Slice of mining history hits market, for $3.5M


SUNRISE - As ghost towns go, Sunrise is positively pristine.

With the right combination of patience, money and imagination, it might turn out to be temporarily vacant rather than permanently abandoned.

Sunrise is nestled among the ponderosa pines of Eureka Canyon in Platte County, near the town of Hartville.

Mining began in the area 8,000 to 12,000 years ago. It wasn't iron or copper the early people sought, but the red ochre that stains the landscape.

Colorado Fuel and Iron Co. of Pueblo, Colo., mined on the surface and underground between 1899 and 1980, extracting 42 million tons of iron ore.

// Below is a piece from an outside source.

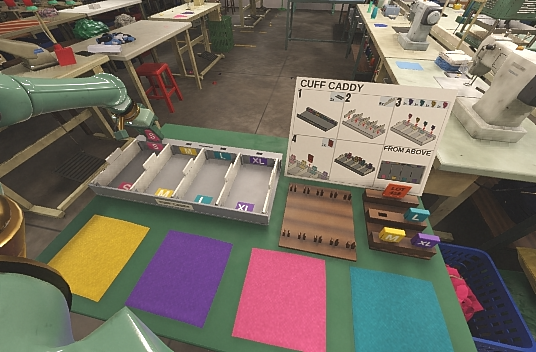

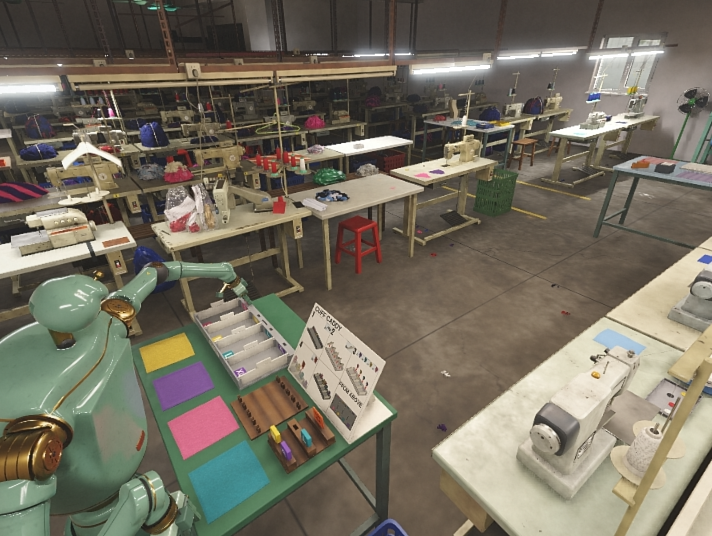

Miners from many countries labored at Sunrise. Some lie buried in graves bordered with elaborate wrought-iron fences near Hartville. Their surnames were Greek Italian, Japanese, Scandinavian and Mexican.

Jesus Rodriguez, 81, of Hartville, started working at the Sunrise Mine in 1950. Following a stint in the service, he returned in 1952.

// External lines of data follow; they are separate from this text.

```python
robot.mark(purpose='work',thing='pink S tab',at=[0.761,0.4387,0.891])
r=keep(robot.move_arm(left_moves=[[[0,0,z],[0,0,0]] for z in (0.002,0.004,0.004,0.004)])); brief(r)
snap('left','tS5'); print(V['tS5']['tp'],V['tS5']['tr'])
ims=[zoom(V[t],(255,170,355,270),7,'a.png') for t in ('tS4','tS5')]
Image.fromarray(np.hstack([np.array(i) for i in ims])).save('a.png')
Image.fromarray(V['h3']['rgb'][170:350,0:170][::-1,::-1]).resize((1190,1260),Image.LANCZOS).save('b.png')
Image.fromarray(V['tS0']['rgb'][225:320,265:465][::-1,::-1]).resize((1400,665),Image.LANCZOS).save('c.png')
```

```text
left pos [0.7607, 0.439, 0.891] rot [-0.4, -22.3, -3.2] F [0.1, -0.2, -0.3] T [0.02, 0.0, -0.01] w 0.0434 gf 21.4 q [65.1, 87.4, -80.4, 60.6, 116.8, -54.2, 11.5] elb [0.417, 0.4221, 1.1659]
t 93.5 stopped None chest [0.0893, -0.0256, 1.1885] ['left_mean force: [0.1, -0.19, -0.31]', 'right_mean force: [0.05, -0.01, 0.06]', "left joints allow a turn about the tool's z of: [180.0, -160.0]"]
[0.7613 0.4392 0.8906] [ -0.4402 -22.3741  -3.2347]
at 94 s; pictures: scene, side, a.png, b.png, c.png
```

Rodriguez was paid $1.09 per hour to start. But it beat his former life as a sharecropper. He later became an underground supervisor and was there when the mine closed in 1980.

"After grubbing on the farm and for Uncle Sam, and with a wife, it was the best job I had," he said.

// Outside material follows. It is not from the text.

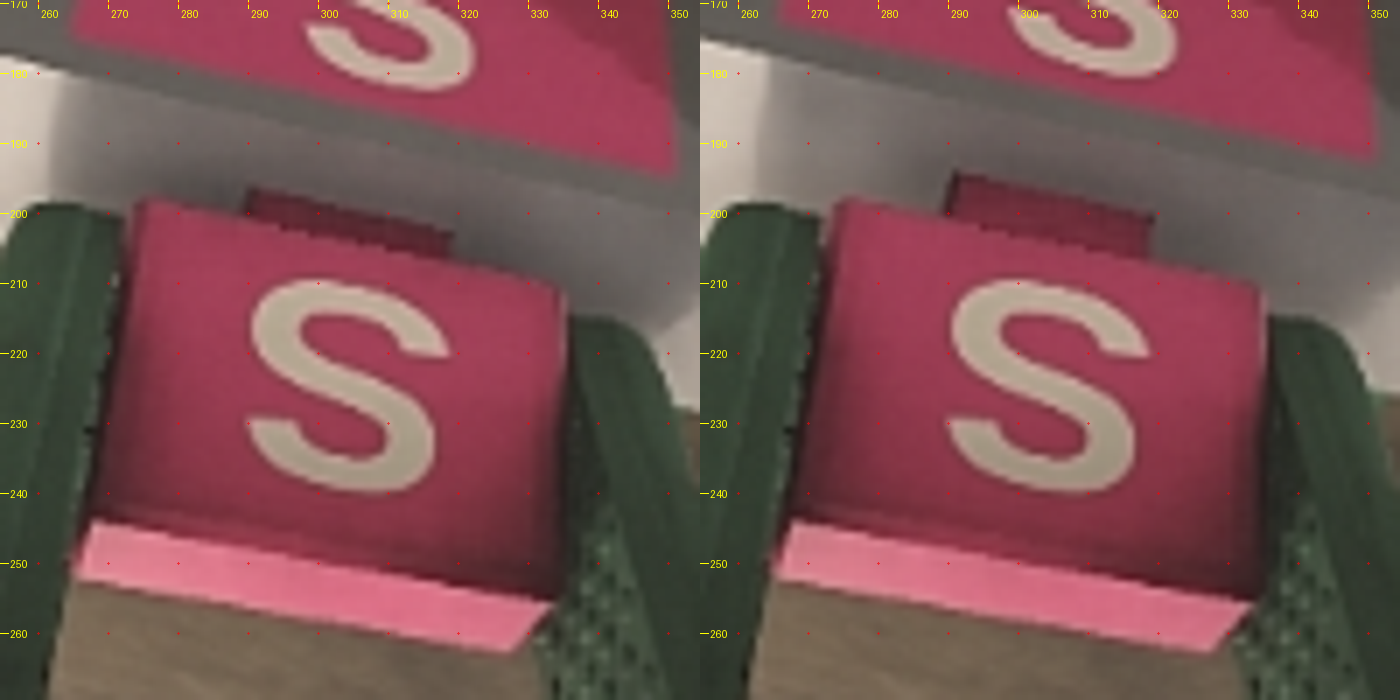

Thousands of tons of ore were extracted from a 650-foot-deep pit called the "Glory Hole." Within an short walk, miners washed away grit and sweat in a shower house that still stands, complete with light fixtures and old pipes.

The Glory Hole, with its formidable stone face and ore still in evidence, is now full of water.

The grandest structure is the Italian Renaissance Revival-style YMCA building constructed in 1917. It included a combination auditorium-gymnasium-movie theater, a reading room, a sewing room and even bowling lanes. The building has managed to preserve its air of importance, along with its window glass.

Foundations of a 65-bay residential garage, which was started in 1918, snake along the east side of the town. More bays were added in 1924 and 1926.

Saloons sprang up in Hartville since liquor was prohibited in the company owned Sunrise. There also were diversions of a feminine sort.

The town's population hit 624 in 1930. In 1945, the mine was shipping via rail 2,200 tons of ore per day to the Pueblo smelters and had a work force of more than 400.

Today, only a caretaker remains.

Although dilapidated, most buildings still standing - which include several bungalow-style houses for miners and their families - and have survived in relatively good condition, owing to their brick construction.

Sunrise now seems at the dawn of a new, and if still uncertain, era. The 225-acre Sunrise Mine and Town Site Historic District and surrounding land is up for sale, 1,400 deeded acres in all.

Curtis James, owner of the James Land Co. in Saratoga, said the asking price for the whole kit and caboodle, including water and mineral rights, is $3.5 million. Despite some inquiries, there have been no offers. The property is owned by a Boulder, Colo., man, whose father bought it years ago for back taxes.

James said the site might be developed in a couple of ways. A person or private group might want to restore some of the buildings and perhaps build cabins on portions of the site.

Alternatively, he suggested it might be turned into a state park. The Sunrise Mine and Town Site Historic District is listed on the National Register of Historic Places.

Along with opportunities, former mine sites often pose challenges.

Bill Locke, manager of the state Abandoned Mine Land program, said hazards like mine shafts and dangerous high walls are still present in the Sunrise district. Subsidence is also a concern, though apparently not at the town site itself.

A berm was constructed at the Glory Hole to stop a possible wave that could result if portions of the pit walls collapse. The fear is a Sunrise tsunami of sorts could wash into the buildings nearby or even the town of Hartville a mile down the canyon.

"It's a very historic site," Locke said. "I hope something good comes of it. If they do find a good use for it, I'd hope they would mitigate those hazards before they let people anywhere close to them."

He said the Sunrise Mine conceivably could follow a path similar to the Carissa Mine at South Pass. Cleanup and restoration work at the Carissa Mine is expected to top $3 million.